-->

How Webcasting Helped Wayne State Fight the Nursing Shortage

Article Featured Image
Article Featured Image

Wayne State University (WSU) is a Detroit institution comprising 13 colleges and schools offering more than 350 academic programs at the bachelor’s, master’s, doctoral, and certificate levels. These colleges cover a wide range of topics, from business administration to education to nursing.

Within this environment lies the College of Nursing, which consists of about 600 students, faculty, and staff.
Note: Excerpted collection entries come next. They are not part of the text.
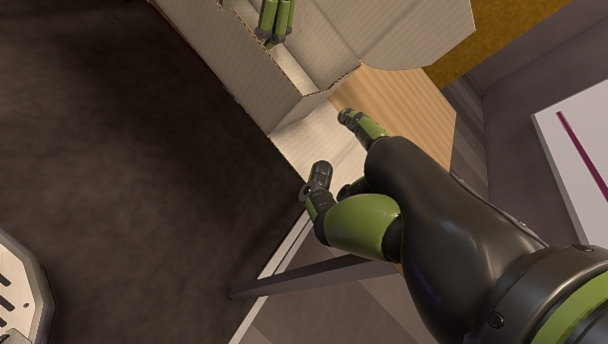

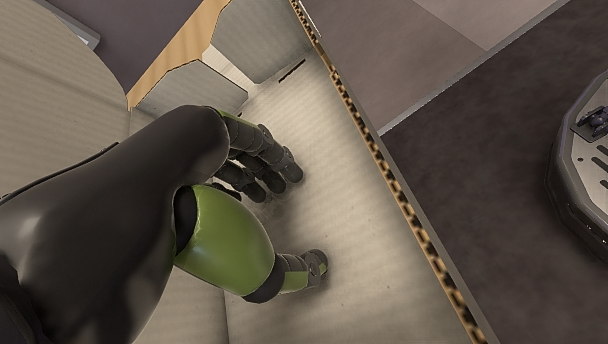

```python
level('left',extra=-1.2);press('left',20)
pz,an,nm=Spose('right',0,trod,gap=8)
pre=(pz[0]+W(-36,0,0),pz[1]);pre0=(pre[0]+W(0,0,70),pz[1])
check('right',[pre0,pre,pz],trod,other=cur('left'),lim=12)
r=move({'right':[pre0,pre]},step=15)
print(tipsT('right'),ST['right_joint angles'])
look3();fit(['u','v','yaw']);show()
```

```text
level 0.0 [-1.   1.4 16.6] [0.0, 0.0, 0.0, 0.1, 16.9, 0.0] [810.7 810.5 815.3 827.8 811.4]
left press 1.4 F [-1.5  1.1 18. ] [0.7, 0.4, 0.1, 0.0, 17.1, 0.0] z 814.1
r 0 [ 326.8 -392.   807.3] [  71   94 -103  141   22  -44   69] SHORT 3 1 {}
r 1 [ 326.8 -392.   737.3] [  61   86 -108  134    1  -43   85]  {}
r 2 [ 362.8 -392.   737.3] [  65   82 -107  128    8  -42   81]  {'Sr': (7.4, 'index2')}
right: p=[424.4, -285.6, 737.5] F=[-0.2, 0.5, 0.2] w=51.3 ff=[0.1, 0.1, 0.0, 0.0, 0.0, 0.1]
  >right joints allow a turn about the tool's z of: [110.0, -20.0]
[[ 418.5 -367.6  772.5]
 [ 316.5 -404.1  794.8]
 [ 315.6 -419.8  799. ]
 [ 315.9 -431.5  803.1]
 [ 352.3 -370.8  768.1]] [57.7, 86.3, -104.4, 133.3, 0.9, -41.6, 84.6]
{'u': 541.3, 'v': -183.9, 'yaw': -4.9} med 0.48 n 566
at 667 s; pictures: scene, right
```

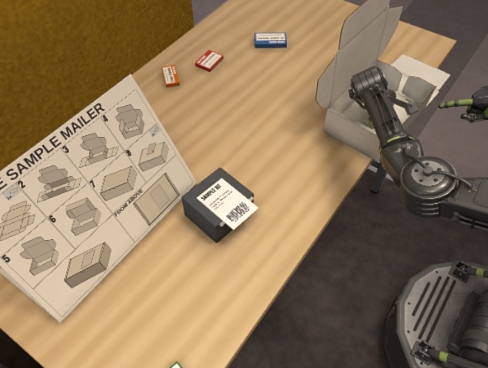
The institution educates its students for careers as "practitioners and scholars who provide leadership for the profession and discipline of nursing," according to its website, and it is recognized for its research into the areas of self-care, caregiving, and urban health.

Sidetracked by the Shortage
The college, much like the rest of the nursing world, has been hit by the current national nursing shortage. According to the U.S. Bureau of Labor Statistics, more than 1 million new and replacement nurses will be needed by 2016. In addition, the Michigan Department of Labor and Economic Growth stated that the shortage of registered nurses in the state would total 7,000 by 2010 and 18,000 by 2015.
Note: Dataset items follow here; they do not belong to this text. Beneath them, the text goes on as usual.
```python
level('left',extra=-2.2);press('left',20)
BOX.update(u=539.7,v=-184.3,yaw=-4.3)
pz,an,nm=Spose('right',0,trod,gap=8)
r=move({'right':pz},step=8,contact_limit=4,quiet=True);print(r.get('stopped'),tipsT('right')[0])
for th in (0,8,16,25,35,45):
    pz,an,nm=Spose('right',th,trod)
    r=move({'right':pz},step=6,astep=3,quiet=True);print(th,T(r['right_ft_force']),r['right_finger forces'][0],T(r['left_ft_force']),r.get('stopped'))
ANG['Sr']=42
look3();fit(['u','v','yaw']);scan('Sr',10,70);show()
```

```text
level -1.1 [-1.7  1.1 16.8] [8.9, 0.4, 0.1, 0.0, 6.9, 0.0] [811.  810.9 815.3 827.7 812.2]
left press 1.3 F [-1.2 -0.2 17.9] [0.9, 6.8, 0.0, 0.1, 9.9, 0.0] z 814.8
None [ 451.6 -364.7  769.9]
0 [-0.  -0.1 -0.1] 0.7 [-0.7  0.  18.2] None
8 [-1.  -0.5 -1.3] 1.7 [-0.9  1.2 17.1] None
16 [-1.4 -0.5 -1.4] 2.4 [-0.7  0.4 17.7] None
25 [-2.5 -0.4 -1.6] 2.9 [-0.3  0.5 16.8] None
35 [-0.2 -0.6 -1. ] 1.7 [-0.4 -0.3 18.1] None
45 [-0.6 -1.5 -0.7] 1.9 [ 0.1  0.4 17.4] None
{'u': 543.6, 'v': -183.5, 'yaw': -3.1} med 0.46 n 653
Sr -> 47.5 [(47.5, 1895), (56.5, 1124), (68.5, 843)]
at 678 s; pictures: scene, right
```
According to Nicole Puente, director of information technology at the College of Nursing, that means that nurses are being overworked and overscheduled. In order to fix this problem, more individuals must make their way through the education system and into hospitals, she says.

"The way that Wayne State is trying to address that is to increase the master’s programs to educate the current nurses so they can cycle back into the educational field to teach more undergraduate students to get them out there in the working environment," she says.

However, a second consequence of the shortage prevented this. According to the WSU website, the school has had to turn away many qualified College of Nursing applicants because of a Michigan state mandate that requires an 8-1 ratio of students to faculty. Unable to hire more teachers, the school decided to embrace online courses and distance learning, according to Puente.

Going Online
To accomplish this task, the college got in touch with Accordent Technologies, Inc. in the fall of 2006. The company’s products are already in use for lecture capture and live webcasting at about 450 other institutions—including Lehigh University, Harvard University, Rutgers University, and MIT—and Accordent vice president of marketing Darian Germain says it was more than willing to help WSU.

"This is a key market for us," she says. "Our solution fits in really well with what they wanted to do because we let them automatically capture video and graphics that are happening during the lectures and publish those as live or on-demand rich media presentations."

The College of Nursing ended up using Accordent’s Capture Station and Media Management System technologies. The Capture Stations, of which WSU has purchased three, allow users to record webcast presentations and make them available over the internet. Germain says the appliances come as either part of a turnkey solution that includes a video card, capture card, and required software or as a stand-alone product that can be used with existing hardware. WSU decided to use its own existing systems with the Capture Stations.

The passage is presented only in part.